By Caroline Kariuki
A drink or two or more, is the best way to kill time while in flight, as you wait for your flight or to kill your nerves before you fly right? WRONG! Ask Alec Baldwin, Courtney Love, David Hasselhoff and many other not so famous drunk passengers. A drink or two is alright so long as you are able to control yourself as you board and when in flight.
The UK aviation minister Baroness Sugg, launched the “One Too Many” campaign reminds passengers of the costs of drinking to excess when travelling by air. The campaign will be rolled out via Facebook and Instagram social media campaigning the nine pilot airports across the UK.
Facts About Alcohol And Flying
If you are afraid of flying and you consume alcohol to avoid the pre-flight jitters, unfortunately it won’t work. If you have fear of flying, the best thing would be to address the fear. Find out why and think positive and practice deep breathing exercises.
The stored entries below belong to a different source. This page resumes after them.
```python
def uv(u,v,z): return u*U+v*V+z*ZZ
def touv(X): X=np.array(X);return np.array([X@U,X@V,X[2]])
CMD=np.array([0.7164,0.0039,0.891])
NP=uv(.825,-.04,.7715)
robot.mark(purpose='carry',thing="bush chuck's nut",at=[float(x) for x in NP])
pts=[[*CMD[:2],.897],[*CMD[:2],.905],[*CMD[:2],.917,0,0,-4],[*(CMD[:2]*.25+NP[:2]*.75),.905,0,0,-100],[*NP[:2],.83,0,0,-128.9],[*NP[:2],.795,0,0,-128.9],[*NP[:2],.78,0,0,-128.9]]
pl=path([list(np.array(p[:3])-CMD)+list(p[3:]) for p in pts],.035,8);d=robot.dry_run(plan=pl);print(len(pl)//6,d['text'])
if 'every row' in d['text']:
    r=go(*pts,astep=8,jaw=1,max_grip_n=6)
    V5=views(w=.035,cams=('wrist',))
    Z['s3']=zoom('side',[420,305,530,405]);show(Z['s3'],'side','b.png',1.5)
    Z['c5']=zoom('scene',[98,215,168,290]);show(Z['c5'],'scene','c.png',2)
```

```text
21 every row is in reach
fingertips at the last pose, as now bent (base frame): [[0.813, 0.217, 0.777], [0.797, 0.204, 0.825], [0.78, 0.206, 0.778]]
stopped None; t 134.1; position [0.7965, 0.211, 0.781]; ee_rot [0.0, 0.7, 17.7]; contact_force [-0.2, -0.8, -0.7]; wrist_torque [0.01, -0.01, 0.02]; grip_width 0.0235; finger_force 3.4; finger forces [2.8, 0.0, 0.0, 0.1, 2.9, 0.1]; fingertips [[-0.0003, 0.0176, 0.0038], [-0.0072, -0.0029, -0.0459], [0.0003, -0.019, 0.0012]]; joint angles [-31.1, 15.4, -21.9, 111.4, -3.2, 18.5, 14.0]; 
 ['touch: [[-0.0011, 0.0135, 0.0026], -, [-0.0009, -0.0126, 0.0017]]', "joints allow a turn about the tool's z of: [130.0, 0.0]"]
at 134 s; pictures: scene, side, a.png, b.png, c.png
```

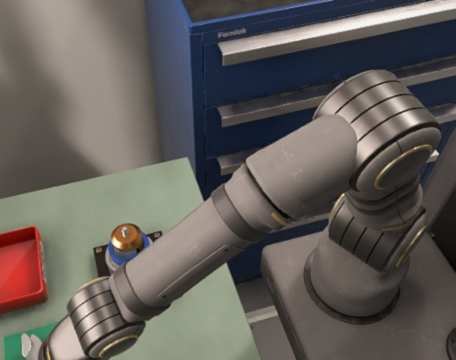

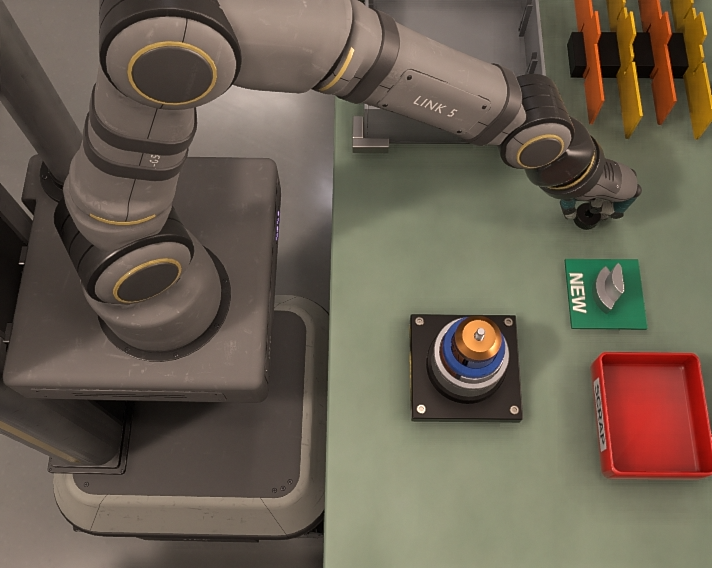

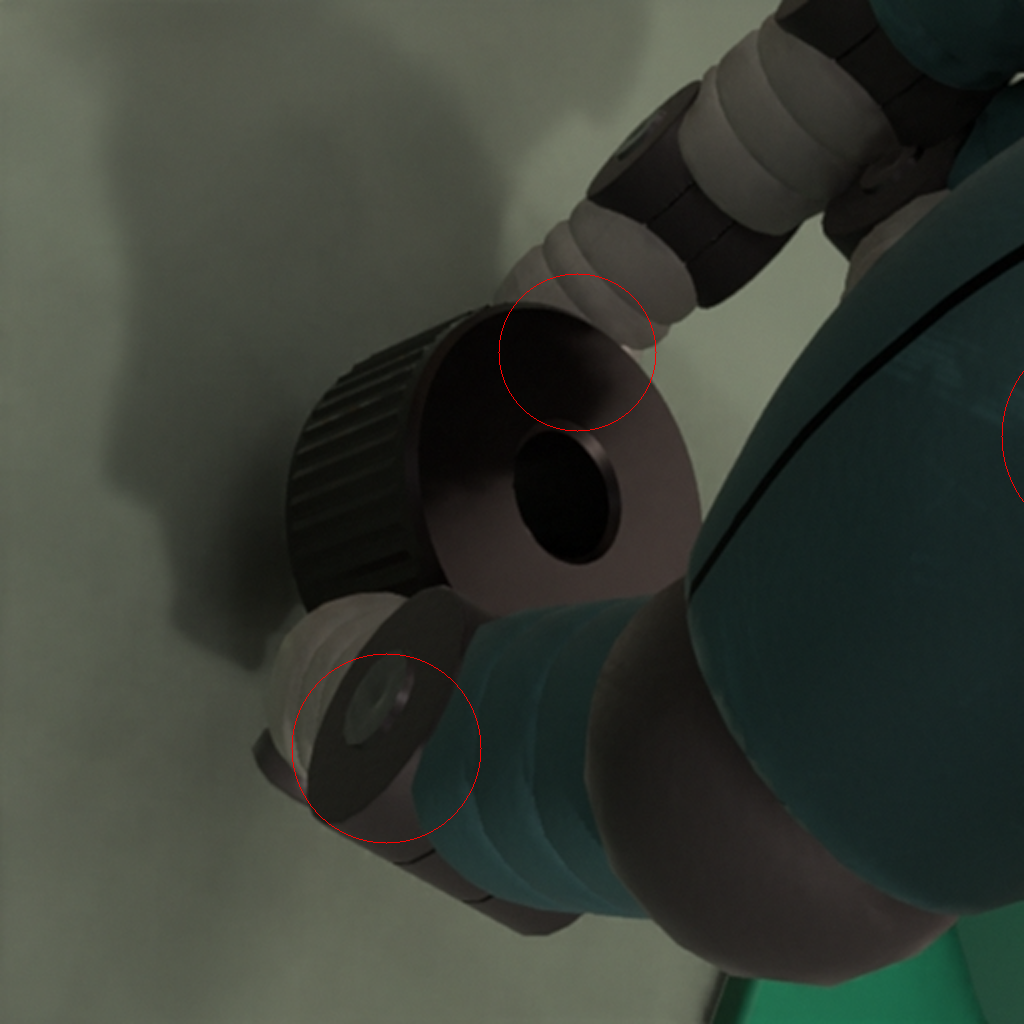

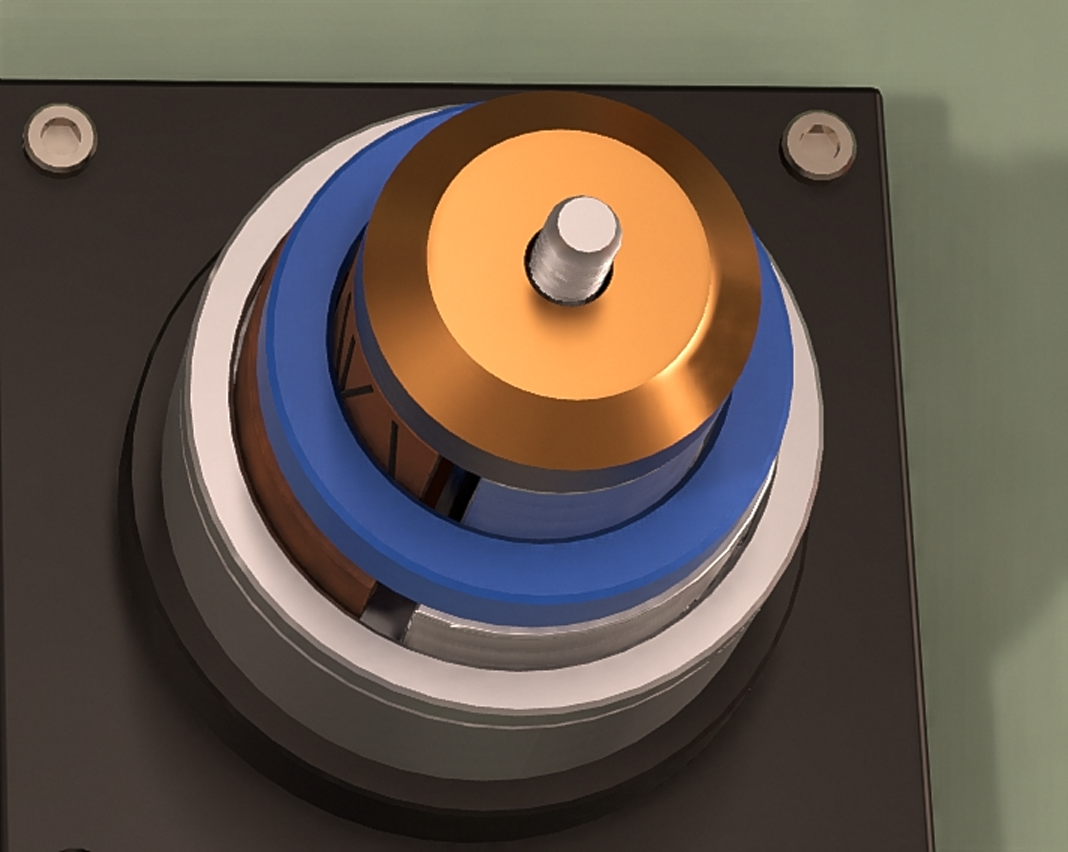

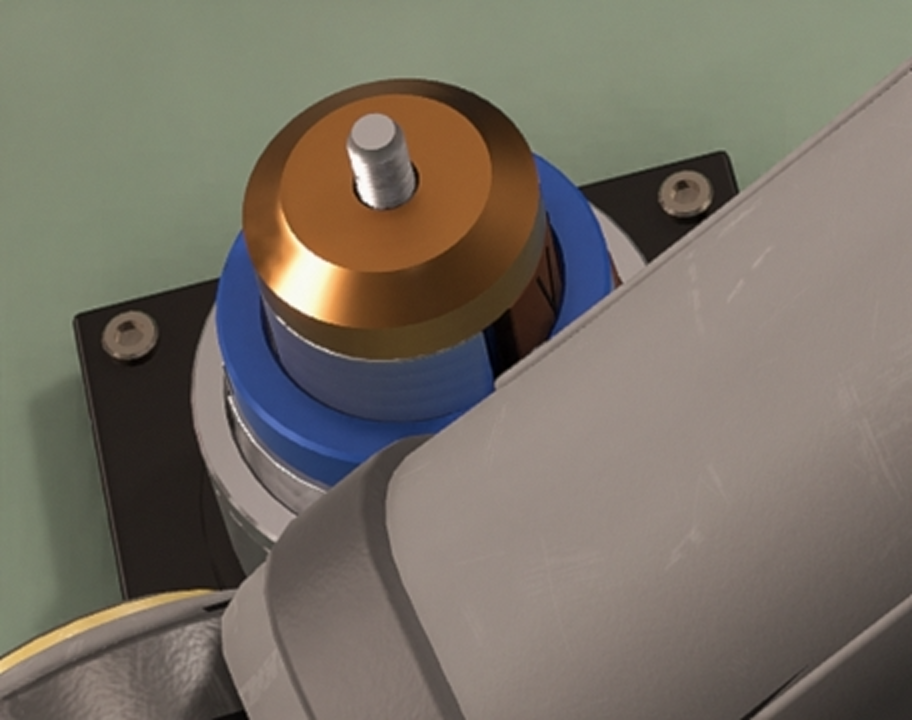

If you are drunk as you board, the crew will not let you board the aircraft because gate agents are required by law to stop you from boarding the plane if you appear intoxicated. This is because you may cause trouble on the flight; therefore it is for your interest, the other passengers and the airline’s interest.
During a flight, the pressure inside the cabin of the aircraft is lower than the pressure on the earth. This affects the body’s ability to absorb oxygen and thus makes the passenger lightheaded. This lightheadedness is termed as hypoxia. Therefore when you drink one beer in-flight the body responds as if you have drank two beers due to the hypoxia. This will make you seem more drunk as compared to if you were on the ground with the same amount of alcohol.
Although most airlines serve alcohol during the flight, some countries have different civil aviation regulations. As a result of this, some may not serve alcohol in flights to some destinations. Cabin crews have the right to refuse to serve alcohol to already intoxicated passengers. In accordance with IATA regulations, passengers are also not allowed to drink alcohol they have brought onto the aircraft.
A BBC documentary report stated that arrests of drunken air passengers rose by 50% between 2016 and 2017. 387 people were arrested in 2017 compared to 250 the previous year. More than half of the cabin crew who responded to the survey said they witnessed disruptive drunken passenger behavior and one in five said they have suffered physical abuse.
Offenders in the UK can receive a maximum sentence of 2 years’ imprisonment according to the Civil Aviation Authority. In Kenya the maximum sentence is also two years’ imprisonment for disruptive behavior resulting from alcohol intoxication.